Brandelli esclarece que o objetivo da pesquisa é expor a necessidade de abordar o preconceito no tratamento não só de pessoas trans, mas também em relação à raça e classe social, por exemplo. “Muitos profissionais podem dizer ‘eu nunca vi uma pessoa trans’, mas é possível que essa população não acesse esses serviços com receio da forma de tratamento. Então é preciso desenvolver campanhas contra essas atitudes”, propõe. Agora, o coordenador conta que está escrevendo um novo artigo sobre essa coleta de dados. O foco será o acesso aos procedimentos de HIV, como medicamentos e testes. “Esse é um dos agravos mais prevalentes nas mulheres trans, principalmente no Rio Grande do Sul, que é um dos estados com maior índice dessa epidemia”.

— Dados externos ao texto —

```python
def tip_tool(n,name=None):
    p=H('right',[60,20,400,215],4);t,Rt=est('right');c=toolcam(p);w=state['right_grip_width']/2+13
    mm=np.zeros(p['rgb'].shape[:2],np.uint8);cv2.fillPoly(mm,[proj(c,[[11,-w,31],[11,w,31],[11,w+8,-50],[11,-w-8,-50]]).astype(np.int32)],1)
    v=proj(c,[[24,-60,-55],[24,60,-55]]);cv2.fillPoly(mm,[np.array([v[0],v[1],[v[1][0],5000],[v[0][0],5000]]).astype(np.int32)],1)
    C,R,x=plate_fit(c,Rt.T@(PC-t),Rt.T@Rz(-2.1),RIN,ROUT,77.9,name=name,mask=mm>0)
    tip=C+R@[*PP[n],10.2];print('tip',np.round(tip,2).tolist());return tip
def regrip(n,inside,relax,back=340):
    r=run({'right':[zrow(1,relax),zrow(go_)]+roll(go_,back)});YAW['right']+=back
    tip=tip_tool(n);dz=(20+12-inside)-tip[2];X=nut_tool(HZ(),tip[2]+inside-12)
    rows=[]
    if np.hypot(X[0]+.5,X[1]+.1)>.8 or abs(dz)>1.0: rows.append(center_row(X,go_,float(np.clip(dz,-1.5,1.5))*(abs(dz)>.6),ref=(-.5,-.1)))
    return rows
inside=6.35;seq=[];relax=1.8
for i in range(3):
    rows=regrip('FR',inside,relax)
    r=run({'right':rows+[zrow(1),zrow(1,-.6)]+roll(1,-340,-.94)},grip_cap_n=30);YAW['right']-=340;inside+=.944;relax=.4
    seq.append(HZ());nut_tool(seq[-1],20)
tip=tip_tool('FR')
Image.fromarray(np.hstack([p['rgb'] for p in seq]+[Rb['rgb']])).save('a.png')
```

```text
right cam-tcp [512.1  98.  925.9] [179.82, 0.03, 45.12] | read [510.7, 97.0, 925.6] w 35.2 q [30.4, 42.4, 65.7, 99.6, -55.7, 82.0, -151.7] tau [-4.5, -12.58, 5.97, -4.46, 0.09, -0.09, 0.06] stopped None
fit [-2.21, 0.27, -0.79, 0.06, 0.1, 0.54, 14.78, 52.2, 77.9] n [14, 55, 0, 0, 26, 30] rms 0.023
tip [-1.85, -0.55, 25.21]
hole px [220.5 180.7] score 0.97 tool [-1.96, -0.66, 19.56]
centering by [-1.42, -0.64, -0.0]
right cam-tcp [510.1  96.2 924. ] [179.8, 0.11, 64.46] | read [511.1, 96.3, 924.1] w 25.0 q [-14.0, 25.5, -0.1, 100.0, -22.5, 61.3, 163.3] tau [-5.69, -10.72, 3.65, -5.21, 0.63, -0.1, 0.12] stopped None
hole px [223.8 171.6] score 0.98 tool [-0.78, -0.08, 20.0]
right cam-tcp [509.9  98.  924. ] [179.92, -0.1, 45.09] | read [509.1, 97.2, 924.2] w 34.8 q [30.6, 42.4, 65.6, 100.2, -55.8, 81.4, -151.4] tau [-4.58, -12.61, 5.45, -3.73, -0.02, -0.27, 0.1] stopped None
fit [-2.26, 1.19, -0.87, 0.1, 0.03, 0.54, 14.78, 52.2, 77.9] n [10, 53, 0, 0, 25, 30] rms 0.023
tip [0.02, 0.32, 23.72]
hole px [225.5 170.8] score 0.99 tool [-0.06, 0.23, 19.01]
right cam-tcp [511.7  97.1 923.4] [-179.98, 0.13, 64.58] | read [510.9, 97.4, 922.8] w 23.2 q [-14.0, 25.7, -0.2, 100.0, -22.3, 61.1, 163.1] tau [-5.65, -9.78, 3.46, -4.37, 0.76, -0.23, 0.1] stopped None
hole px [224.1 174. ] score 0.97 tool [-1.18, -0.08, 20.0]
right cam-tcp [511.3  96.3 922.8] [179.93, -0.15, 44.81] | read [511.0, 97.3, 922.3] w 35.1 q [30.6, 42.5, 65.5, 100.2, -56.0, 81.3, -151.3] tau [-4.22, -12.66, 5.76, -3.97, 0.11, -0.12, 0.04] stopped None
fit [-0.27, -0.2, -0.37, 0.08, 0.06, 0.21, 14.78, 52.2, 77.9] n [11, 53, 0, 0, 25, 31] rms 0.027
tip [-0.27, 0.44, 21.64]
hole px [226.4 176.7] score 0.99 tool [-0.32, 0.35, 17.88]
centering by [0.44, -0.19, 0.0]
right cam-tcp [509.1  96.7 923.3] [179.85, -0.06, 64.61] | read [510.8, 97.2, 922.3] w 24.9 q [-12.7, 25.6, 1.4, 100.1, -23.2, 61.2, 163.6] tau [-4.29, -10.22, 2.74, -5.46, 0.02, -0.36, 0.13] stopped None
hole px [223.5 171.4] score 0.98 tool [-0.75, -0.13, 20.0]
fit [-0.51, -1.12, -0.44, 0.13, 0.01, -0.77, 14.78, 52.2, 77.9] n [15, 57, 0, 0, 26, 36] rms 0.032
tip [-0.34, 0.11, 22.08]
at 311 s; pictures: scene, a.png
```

O projeto também revela que de 83 homens trans, 46 nunca encontraram um médico para prescrever hormônios, ou seja, 55,4%. Por outro lado, de 56 mulheres trans, 22 contam que nunca conseguiram um médico para receitar o medicamento, o que representa 39,3%. Em relação a procedimentos médicos, como modificações do corpo, cirurgias de afirmação de gênero, implante de silicone, entre outros, 64,2% alegam não ter dinheiro para pagar, ou seja, 278 de 433 pessoas trans. O professor Angelo diz que essas questões mostram uma discrepância. “O SUS cobriria esses procedimentos. Então por que as pessoas não estão conseguindo fazer?”, questiona ele. Entre as 102 mulheres trans que já fizeram procedimentos médicos, 76,8% optaram por clínicas privadas e apenas 18,6% por clínicas públicas. Para o professor, os números falam por si. “São questões graves que mostram a falha do sistema de saúde, que dificulta o acesso à saúde das pessoas trans”, analisa.
Brandelli explica que, para definir o perfil dos participantes, foram feitas duas perguntas: “qual o sexo que foi designado ao nascer?” e “como se identifica agora?”. Qualquer discordância entre os dois questionamentos inclui a pessoa no estudo. A maioria dos integrantes são homens e mulheres trans, mas também responderam ao questionário pessoas com outra identidade de gênero, por exemplo aquelas que se identificam como não binárias, agêneras, queer, entre outros. Só no Facebook do Brasil estão disponíveis 17 opções de gênero.
O professor conta que esteve no Canadá há aproximadamente dois anos e conheceu a professora da University of Western Ontario, Gretha Bauer, coordenadora de um projeto chamado TransPulse. A iniciativa é um levantamento sobre a vida das pessoas trans composto por perguntas envolvendo problemáticas enfrentadas por esse grupo. “Achamos a iniciativa importante, porque não temos muito diagnóstico da vida das pessoas trans aqui no Brasil em vários aspectos, principalmente na saúde, então adaptamos esse questionário para cá”.